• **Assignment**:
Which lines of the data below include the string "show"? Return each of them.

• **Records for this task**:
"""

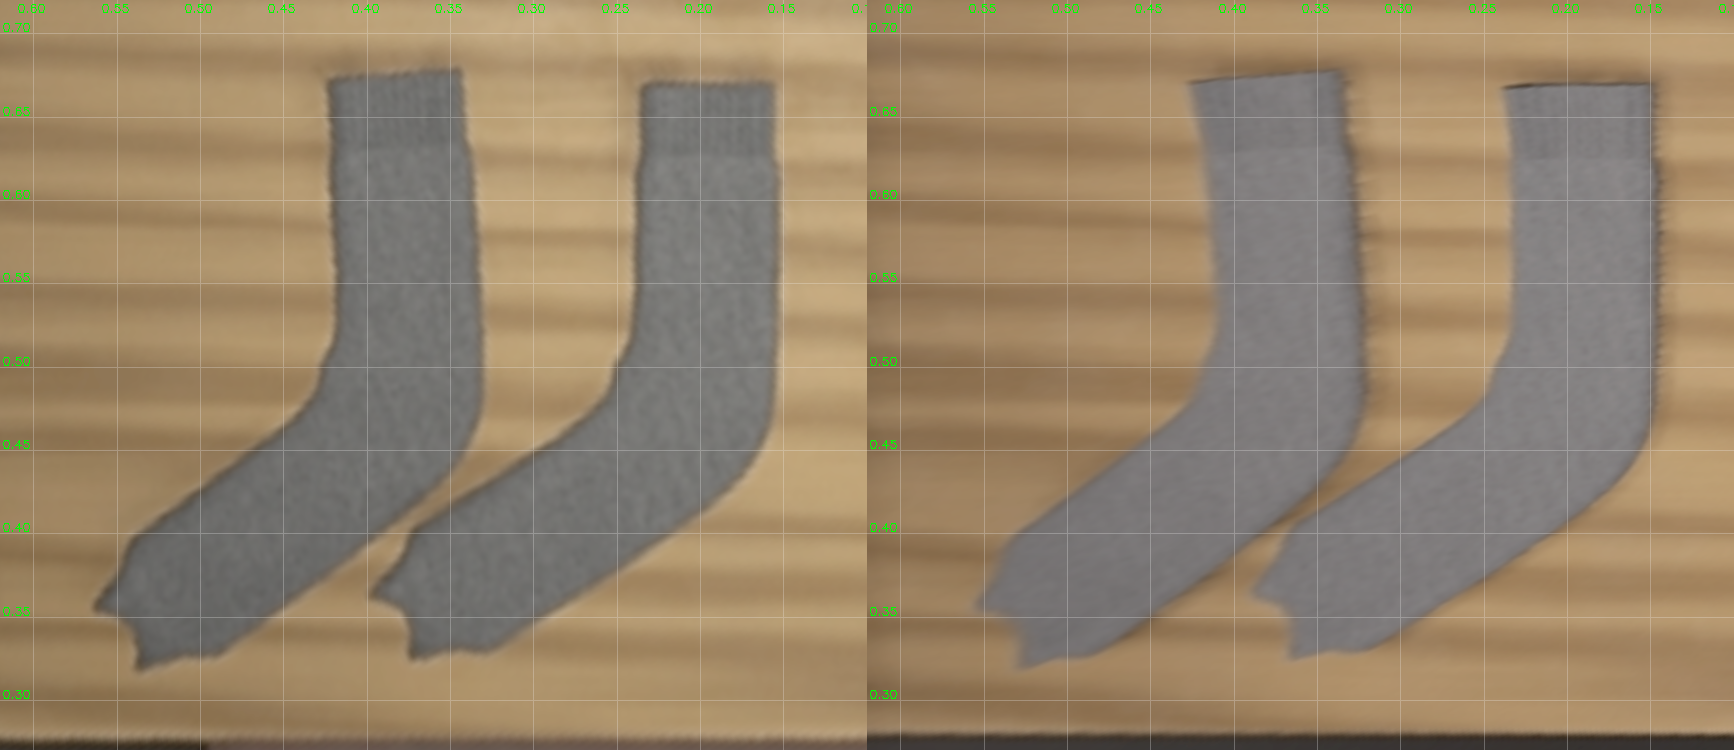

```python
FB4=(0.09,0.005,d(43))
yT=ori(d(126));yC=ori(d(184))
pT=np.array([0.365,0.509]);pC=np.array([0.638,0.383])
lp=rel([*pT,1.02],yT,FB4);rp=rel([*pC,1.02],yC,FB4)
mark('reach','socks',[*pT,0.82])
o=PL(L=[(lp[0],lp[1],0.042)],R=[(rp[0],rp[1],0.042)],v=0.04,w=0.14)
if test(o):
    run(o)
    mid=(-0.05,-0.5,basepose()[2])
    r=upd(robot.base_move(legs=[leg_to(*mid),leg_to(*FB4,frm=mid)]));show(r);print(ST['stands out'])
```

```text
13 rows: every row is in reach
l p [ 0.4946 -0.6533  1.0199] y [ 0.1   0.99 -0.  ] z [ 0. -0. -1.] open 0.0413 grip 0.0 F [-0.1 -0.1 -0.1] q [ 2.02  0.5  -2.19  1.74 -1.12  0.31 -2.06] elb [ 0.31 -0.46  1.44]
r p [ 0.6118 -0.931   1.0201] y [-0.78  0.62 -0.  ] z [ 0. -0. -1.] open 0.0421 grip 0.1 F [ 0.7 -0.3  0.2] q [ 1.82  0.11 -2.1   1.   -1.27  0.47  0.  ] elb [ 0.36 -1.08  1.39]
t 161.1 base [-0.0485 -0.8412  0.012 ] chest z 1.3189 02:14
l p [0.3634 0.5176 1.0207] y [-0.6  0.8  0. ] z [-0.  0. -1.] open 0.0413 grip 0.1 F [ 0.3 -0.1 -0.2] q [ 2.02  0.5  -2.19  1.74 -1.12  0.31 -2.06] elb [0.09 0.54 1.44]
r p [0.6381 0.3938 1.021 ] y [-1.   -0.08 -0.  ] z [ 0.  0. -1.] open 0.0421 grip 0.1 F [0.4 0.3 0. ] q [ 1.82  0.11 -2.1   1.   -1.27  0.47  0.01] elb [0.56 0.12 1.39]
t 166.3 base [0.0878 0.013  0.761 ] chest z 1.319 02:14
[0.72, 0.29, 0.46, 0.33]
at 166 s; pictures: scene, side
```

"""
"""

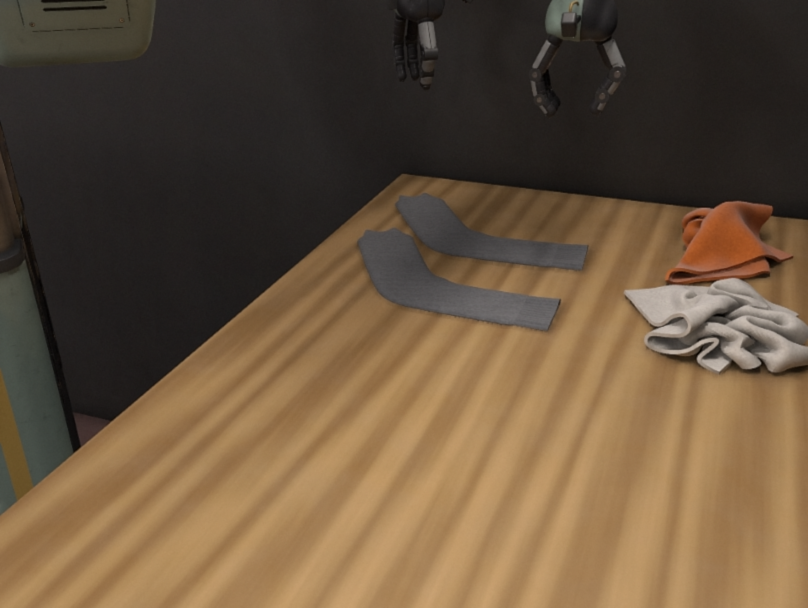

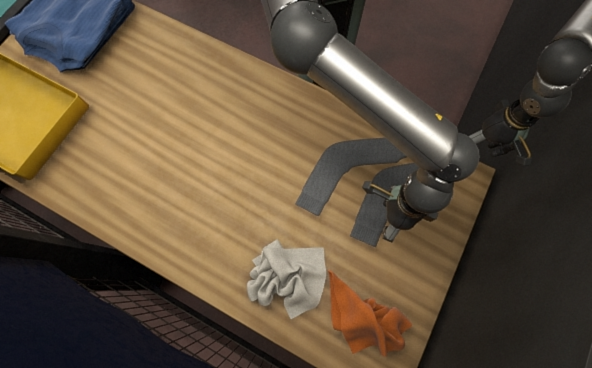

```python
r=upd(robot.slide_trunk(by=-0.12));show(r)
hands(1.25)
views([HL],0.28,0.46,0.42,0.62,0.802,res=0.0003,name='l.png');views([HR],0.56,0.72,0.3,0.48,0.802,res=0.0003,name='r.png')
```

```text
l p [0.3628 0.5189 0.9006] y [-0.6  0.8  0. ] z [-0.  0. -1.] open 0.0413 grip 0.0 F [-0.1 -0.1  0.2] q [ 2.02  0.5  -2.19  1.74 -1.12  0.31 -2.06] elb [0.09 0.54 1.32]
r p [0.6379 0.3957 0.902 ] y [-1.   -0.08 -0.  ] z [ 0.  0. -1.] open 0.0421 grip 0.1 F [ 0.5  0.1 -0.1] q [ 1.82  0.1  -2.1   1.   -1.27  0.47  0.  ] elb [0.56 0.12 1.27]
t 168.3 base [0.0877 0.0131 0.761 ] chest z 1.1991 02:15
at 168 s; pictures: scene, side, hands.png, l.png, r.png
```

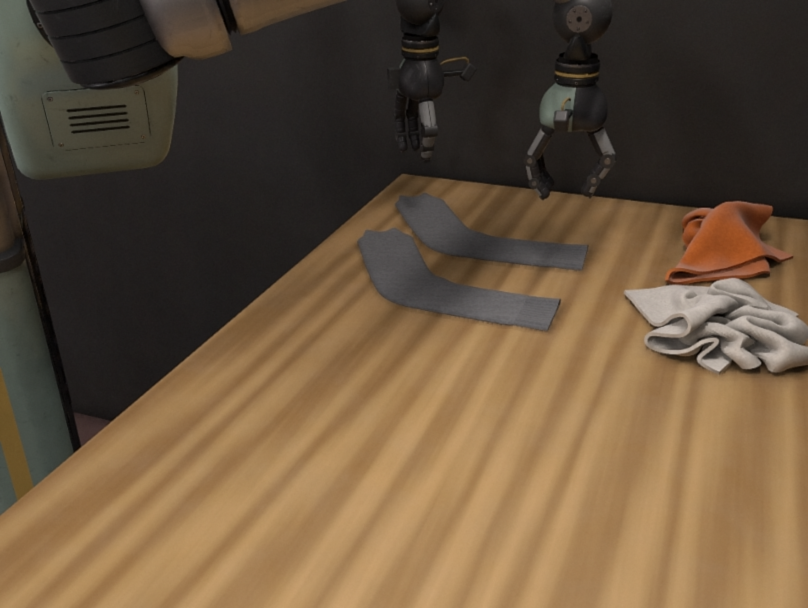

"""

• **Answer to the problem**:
    r=upd(robot.base_move(legs=[leg_to(*mid),leg_to(*FB4,frm=mid)]));show(r);print(ST['stands out'])
r=upd(robot.slide_trunk(by=-0.12));show(r)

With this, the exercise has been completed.